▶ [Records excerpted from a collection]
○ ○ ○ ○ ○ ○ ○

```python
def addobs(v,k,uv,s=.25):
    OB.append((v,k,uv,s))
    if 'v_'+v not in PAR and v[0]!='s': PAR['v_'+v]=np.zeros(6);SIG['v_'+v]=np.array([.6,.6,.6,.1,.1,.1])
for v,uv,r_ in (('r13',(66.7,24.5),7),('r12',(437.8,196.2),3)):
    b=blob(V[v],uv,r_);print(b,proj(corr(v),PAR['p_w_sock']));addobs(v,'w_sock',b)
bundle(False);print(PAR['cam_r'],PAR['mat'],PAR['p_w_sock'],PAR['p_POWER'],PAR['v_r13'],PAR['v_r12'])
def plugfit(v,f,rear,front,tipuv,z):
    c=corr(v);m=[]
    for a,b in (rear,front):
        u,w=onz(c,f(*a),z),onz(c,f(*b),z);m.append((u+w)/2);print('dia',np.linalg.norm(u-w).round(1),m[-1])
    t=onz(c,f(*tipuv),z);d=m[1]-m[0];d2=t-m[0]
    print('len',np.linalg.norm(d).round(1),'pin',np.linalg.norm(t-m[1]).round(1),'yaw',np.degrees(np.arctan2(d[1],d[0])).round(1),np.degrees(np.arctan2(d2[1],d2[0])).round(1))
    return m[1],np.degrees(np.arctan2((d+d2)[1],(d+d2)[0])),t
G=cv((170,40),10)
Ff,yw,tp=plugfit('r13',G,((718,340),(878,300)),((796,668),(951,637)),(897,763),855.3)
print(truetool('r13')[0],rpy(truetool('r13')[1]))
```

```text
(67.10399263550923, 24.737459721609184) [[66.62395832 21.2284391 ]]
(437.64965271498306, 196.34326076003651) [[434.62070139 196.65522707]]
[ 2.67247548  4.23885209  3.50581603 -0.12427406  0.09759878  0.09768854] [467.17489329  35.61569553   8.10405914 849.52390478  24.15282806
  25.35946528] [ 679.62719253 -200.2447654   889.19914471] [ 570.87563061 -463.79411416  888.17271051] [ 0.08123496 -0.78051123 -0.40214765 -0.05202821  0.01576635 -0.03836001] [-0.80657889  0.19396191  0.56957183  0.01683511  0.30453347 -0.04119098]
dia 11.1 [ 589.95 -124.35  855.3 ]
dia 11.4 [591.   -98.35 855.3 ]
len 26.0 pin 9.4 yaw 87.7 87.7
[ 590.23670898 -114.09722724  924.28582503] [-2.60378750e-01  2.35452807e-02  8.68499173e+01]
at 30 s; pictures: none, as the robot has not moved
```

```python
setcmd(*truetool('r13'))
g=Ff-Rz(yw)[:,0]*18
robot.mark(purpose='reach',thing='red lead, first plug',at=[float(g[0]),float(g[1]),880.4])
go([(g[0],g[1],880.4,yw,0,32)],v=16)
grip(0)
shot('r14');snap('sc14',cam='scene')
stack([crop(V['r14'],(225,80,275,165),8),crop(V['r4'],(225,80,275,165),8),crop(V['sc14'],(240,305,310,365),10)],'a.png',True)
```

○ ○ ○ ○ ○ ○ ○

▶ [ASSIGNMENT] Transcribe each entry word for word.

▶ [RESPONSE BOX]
```python
def addobs(v,k,uv,s=.25):
    OB.append((v,k,uv,s))
    if 'v_'+v not in PAR and v[0]!='s': PAR['v_'+v]=np.zeros(6);SIG['v_'+v]=np.array([.6,.6,.6,.1,.1,.1])
for v,uv,r_ in (('r13',(66.7,24.5),7),('r12',(437.8,196.2),3)):
    b=blob(V[v],uv,r_);print(b,proj(corr(v),PAR['p_w_sock']));addobs(v,'w_sock',b)
bundle(False);print(PAR['cam_r'],PAR['mat'],PAR['p_w_sock'],PAR['p_POWER'],PAR['v_r13'],PAR['v_r12'])
def plugfit(v,f,rear,front,tipuv,z):
    c=corr(v);m=[]
    for a,b in (rear,front):
        u,w=onz(c,f(*a),z),onz(c,f(*b),z);m.append((u+w)/2);print('dia',np.linalg.norm(u-w).round(1),m[-1])
    t=onz(c,f(*tipuv),z);d=m[1]-m[0];d2=t-m[0]
    print('len',np.linalg.norm(d).round(1),'pin',np.linalg.norm(t-m[1]).round(1),'yaw',np.degrees(np.arctan2(d[1],d[0])).round(1),np.degrees(np.arctan2(d2[1],d2[0])).round(1))
    return m[1],np.degrees(np.arctan2((d+d2)[1],(d+d2)[0])),t
G=cv((170,40),10)
Ff,yw,tp=plugfit('r13',G,((718,340),(878,300)),((796,668),(951,637)),(897,763),855.3)
print(truetool('r13')[0],rpy(truetool('r13')[1]))
```

```text
(67.10399263550923, 24.737459721609184) [[66.62395832 21.2284391 ]]
(437.64965271498306, 196.34326076003651) [[434.62070139 196.65522707]]
[ 2.67247548  4.23885209  3.50581603 -0.12427406  0.09759878  0.09768854] [467.17489329  35.61569553   8.10405914 849.52390478  24.15282806
  25.35946528] [ 679.62719253 -200.2447654   889.19914471] [ 570.87563061 -463.79411416  888.17271051] [ 0.08123496 -0.78051123 -0.40214765 -0.05202821  0.01576635 -0.03836001] [-0.80657889  0.19396191  0.56957183  0.01683511  0.30453347 -0.04119098]
dia 11.1 [ 589.95 -124.35  855.3 ]
dia 11.4 [591.   -98.35 855.3 ]
len 26.0 pin 9.4 yaw 87.7 87.7
[ 590.23670898 -114.09722724  924.28582503] [-2.60378750e-01  2.35452807e-02  8.68499173e+01]
at 30 s; pictures: none, as the robot has not moved
```

```python
setcmd(*truetool('r13'))
g=Ff-Rz(yw)[:,0]*18
robot.mark(purpose='reach',thing='red lead, first plug',at=[float(g[0]),float(g[1]),880.4])
go([(g[0],g[1],880.4,yw,0,32)],v=16)
grip(0)
shot('r14');snap('sc14',cam='scene')
stack([crop(V['r14'],(225,80,275,165),8),crop(V['r4'],(225,80,275,165),8),crop(V['sc14'],(240,305,310,365),10)],'a.png',True)
```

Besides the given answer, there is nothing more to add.